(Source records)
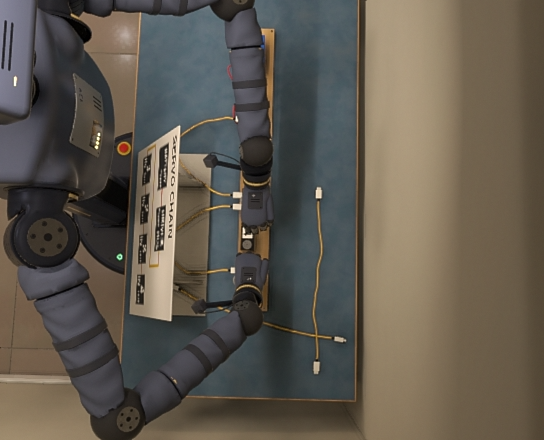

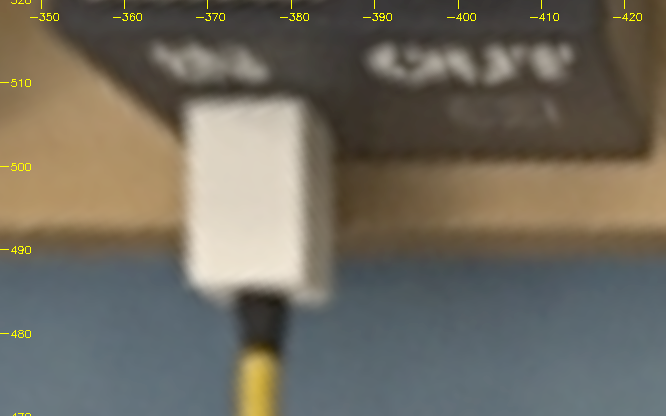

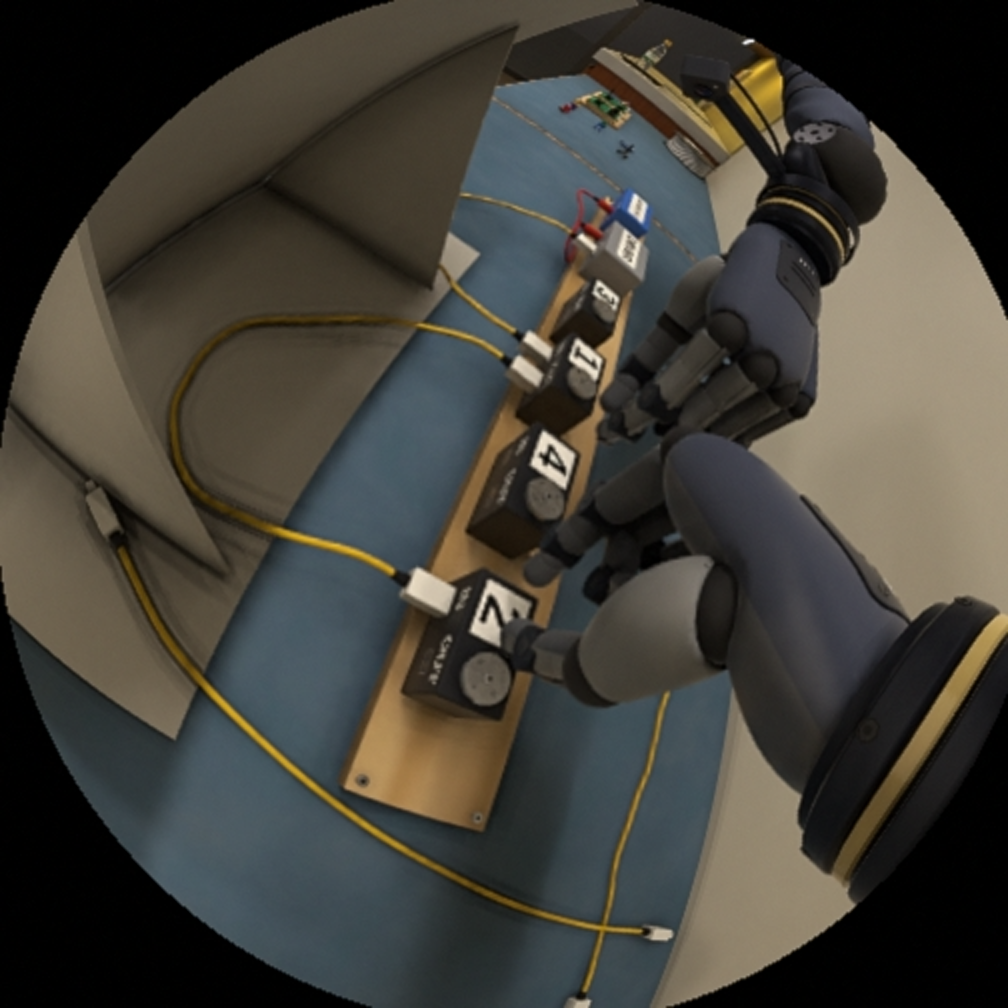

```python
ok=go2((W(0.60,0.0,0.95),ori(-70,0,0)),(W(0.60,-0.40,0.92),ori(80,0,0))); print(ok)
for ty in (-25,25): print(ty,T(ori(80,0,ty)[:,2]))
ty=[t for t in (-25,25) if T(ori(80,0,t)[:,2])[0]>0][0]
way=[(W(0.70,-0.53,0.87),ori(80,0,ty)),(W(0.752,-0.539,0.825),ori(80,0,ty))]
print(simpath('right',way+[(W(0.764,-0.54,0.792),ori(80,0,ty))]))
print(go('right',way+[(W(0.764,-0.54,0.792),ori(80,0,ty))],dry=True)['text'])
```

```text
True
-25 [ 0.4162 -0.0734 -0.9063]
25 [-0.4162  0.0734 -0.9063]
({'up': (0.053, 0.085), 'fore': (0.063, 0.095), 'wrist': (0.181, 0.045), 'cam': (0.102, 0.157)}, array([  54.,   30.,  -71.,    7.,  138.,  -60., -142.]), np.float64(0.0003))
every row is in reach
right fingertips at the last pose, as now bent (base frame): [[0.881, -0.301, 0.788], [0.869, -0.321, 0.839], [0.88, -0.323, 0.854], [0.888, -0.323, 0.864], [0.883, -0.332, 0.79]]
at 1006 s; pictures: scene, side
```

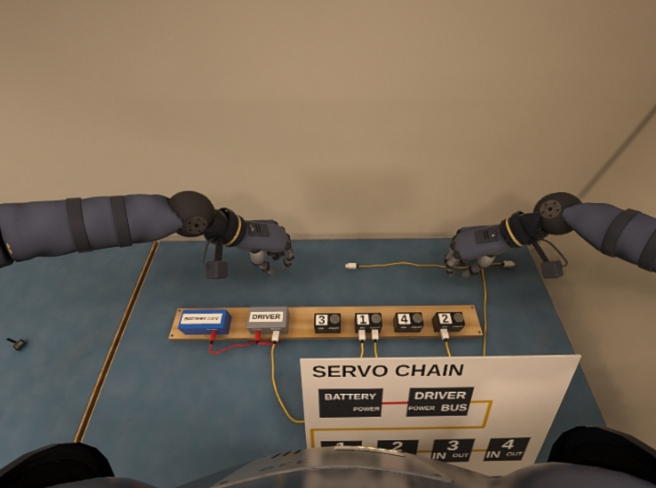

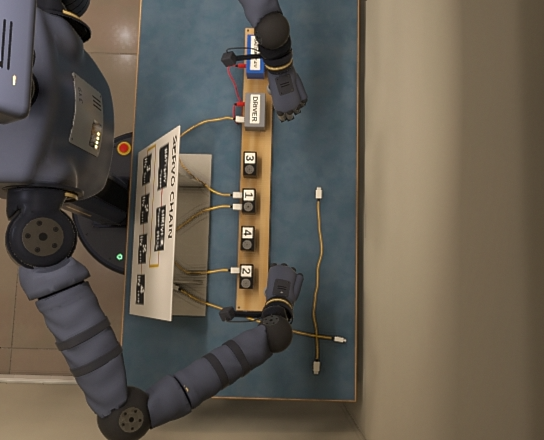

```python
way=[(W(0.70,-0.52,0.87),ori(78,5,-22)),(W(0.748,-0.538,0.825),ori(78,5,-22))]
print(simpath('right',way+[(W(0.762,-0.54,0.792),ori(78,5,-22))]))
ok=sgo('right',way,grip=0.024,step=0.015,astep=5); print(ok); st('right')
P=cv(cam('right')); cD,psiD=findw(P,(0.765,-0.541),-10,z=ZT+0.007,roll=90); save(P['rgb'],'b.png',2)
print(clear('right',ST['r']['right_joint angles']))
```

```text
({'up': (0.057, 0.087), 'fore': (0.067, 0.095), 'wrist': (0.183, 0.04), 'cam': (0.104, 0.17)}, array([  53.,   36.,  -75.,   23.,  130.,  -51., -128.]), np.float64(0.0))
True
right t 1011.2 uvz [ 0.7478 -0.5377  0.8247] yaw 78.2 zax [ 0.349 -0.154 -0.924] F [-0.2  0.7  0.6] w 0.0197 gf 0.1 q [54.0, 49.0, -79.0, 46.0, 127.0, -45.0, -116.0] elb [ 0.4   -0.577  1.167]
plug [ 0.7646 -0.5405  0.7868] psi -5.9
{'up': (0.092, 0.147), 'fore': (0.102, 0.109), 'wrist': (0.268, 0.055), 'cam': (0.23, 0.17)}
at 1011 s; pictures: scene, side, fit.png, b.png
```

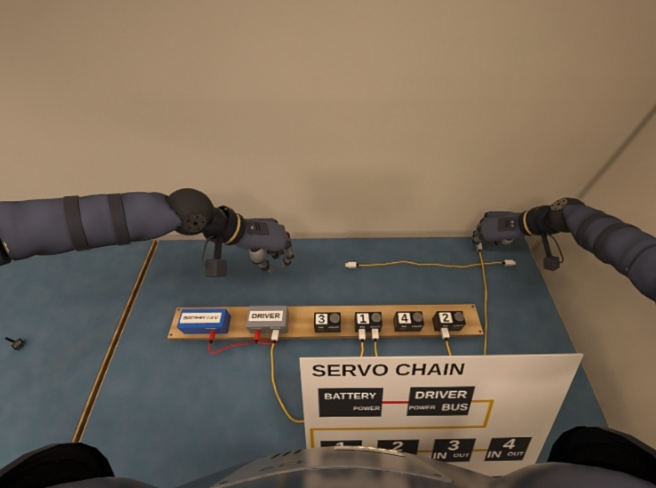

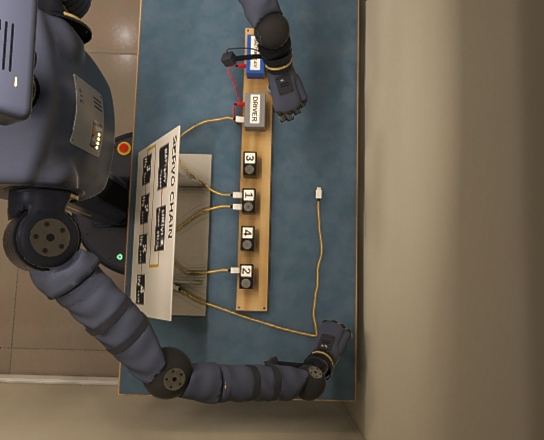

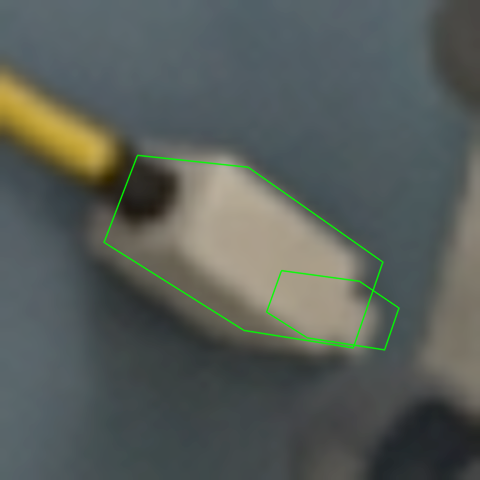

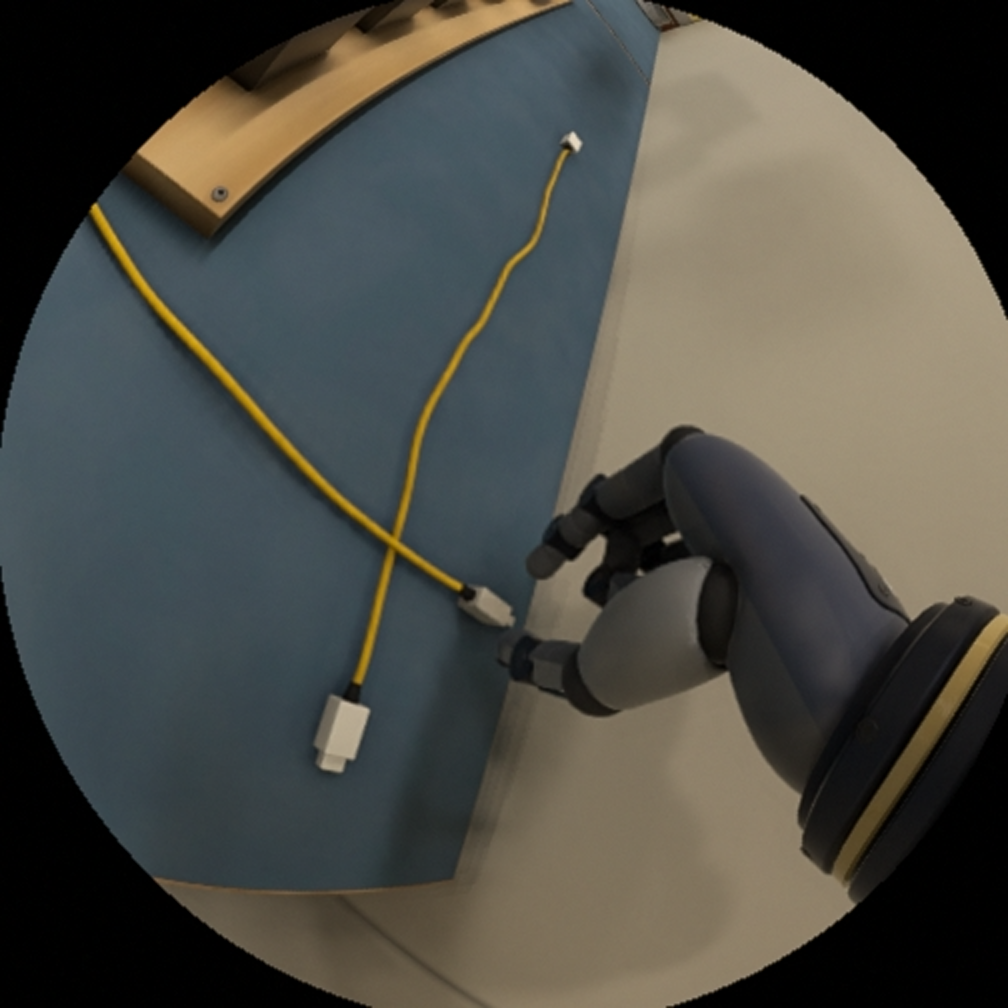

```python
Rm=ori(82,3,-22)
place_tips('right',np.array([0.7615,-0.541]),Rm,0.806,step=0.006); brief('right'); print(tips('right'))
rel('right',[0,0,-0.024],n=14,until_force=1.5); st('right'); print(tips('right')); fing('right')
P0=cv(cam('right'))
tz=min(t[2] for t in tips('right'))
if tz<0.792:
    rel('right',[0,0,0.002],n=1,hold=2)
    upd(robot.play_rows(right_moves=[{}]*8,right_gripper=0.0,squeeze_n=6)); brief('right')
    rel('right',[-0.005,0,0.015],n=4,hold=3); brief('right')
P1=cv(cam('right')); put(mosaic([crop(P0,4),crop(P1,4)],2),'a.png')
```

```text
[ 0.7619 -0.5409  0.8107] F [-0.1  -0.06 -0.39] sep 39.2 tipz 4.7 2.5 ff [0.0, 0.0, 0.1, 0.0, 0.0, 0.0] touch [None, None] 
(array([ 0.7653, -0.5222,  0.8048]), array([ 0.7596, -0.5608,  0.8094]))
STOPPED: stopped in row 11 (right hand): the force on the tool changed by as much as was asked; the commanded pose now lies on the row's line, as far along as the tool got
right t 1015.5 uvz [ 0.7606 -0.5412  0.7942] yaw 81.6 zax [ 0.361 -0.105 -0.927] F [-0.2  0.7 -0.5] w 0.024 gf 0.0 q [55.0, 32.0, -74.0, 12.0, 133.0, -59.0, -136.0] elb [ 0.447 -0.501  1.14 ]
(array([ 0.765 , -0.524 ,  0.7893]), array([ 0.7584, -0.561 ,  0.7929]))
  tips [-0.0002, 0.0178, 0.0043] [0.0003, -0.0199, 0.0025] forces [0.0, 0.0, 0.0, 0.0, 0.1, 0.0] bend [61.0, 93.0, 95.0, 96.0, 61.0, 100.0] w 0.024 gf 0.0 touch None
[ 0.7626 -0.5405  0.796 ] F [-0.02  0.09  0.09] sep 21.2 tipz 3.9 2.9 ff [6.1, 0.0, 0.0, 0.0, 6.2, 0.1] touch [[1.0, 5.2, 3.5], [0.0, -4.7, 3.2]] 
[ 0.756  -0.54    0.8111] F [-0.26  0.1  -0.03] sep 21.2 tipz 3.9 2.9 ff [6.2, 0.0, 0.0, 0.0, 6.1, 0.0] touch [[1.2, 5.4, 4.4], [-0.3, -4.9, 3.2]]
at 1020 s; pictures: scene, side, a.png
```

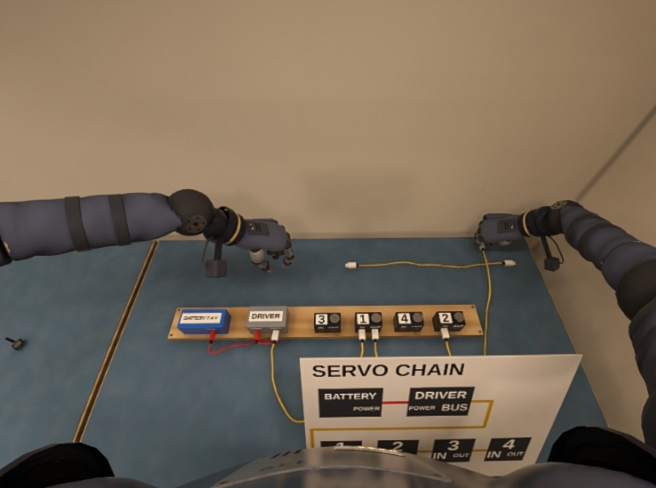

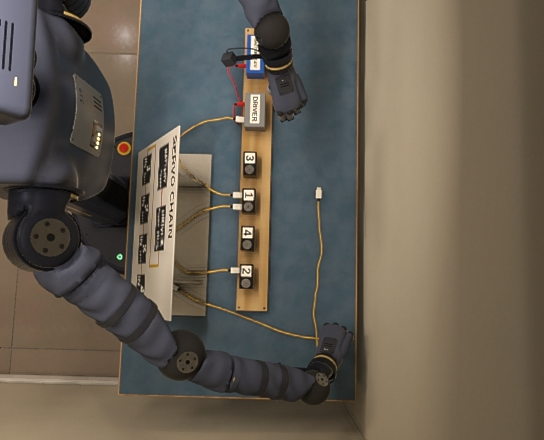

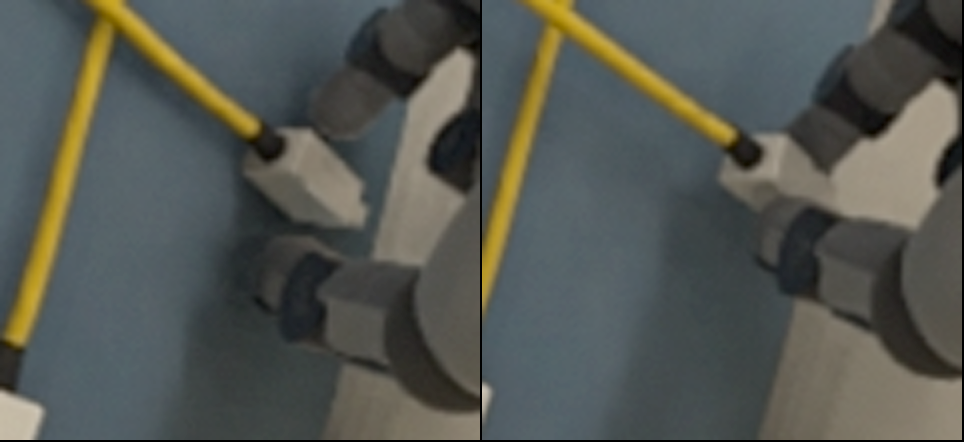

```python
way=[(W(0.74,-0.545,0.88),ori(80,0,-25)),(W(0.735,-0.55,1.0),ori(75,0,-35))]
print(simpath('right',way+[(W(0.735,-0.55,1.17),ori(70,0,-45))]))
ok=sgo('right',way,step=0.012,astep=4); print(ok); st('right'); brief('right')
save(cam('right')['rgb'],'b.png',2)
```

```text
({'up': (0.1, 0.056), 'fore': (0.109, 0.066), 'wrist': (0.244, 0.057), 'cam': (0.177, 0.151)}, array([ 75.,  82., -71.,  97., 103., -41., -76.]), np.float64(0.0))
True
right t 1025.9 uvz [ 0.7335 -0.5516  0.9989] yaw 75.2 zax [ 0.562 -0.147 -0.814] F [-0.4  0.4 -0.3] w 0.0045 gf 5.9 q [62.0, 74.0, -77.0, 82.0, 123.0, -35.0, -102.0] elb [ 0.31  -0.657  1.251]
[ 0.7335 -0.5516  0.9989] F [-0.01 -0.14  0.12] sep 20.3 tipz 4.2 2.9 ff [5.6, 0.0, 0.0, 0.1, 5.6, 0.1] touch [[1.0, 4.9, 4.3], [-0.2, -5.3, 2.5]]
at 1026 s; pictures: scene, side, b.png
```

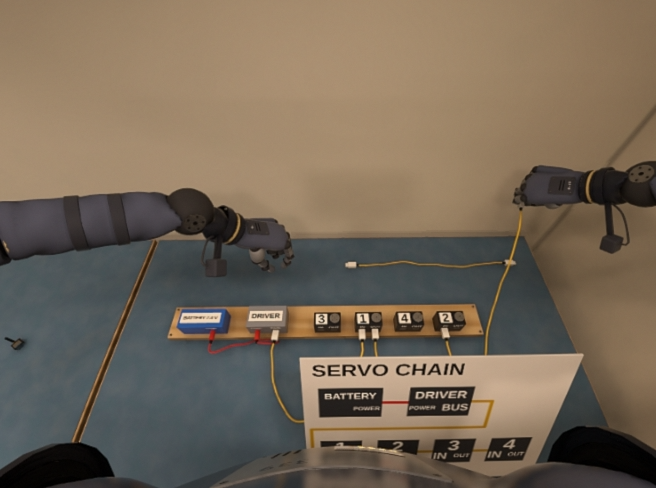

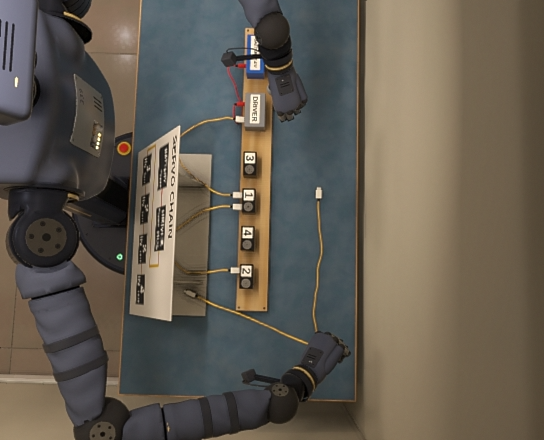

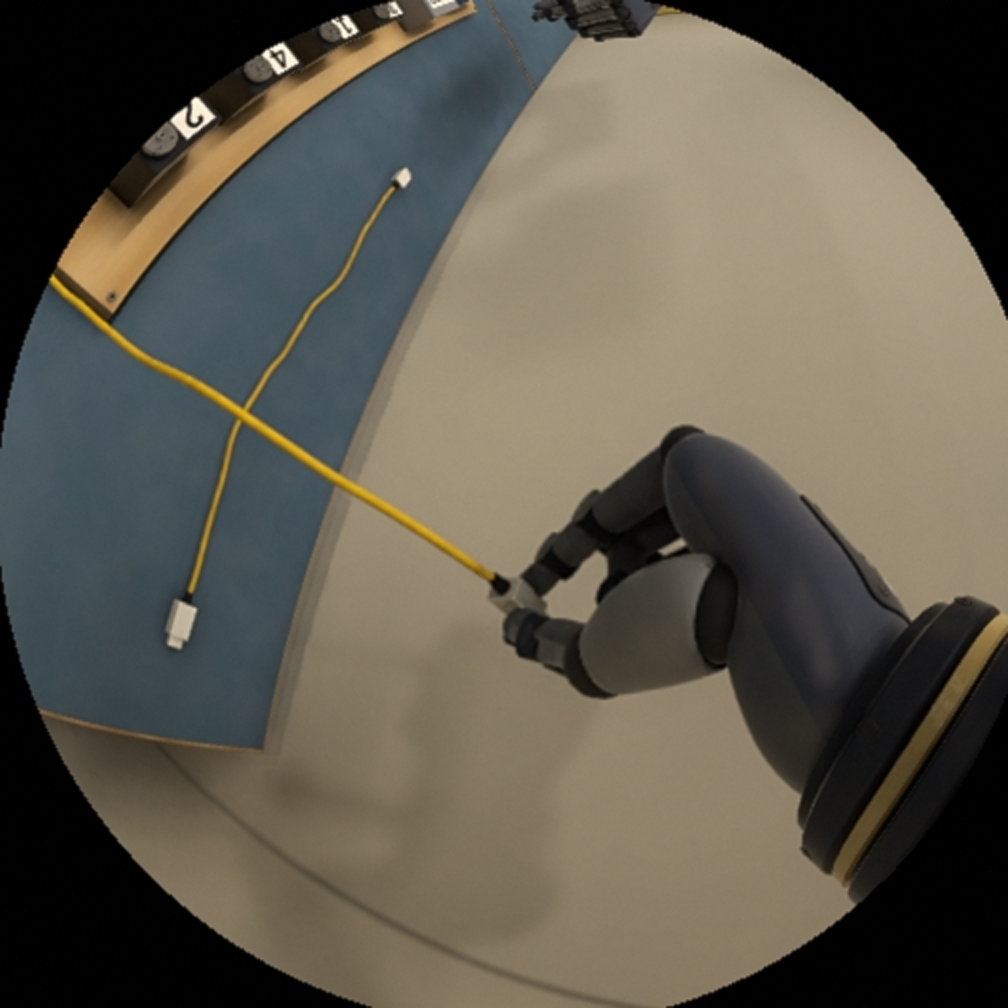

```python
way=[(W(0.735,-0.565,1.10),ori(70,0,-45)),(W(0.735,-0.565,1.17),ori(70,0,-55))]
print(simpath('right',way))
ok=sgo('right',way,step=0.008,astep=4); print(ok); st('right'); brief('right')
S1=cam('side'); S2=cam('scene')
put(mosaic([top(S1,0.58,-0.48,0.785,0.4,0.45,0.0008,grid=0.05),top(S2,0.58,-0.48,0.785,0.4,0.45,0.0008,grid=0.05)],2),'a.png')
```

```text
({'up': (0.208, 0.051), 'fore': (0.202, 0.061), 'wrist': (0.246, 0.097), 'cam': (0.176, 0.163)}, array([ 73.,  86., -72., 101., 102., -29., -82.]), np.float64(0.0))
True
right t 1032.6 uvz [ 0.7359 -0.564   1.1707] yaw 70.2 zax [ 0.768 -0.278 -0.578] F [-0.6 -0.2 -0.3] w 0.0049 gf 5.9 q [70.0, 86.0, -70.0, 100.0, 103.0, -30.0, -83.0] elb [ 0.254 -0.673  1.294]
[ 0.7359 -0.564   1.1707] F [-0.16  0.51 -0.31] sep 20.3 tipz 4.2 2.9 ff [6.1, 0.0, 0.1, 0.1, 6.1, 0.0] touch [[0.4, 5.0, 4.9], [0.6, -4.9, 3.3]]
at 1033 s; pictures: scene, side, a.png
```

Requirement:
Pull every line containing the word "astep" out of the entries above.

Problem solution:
ok=sgo('right',way,grip=0.024,step=0.015,astep=5); print(ok); st('right')
ok=sgo('right',way,step=0.012,astep=4); print(ok); st('right'); brief('right')
ok=sgo('right',way,step=0.008,astep=4); print(ok); st('right'); brief('right')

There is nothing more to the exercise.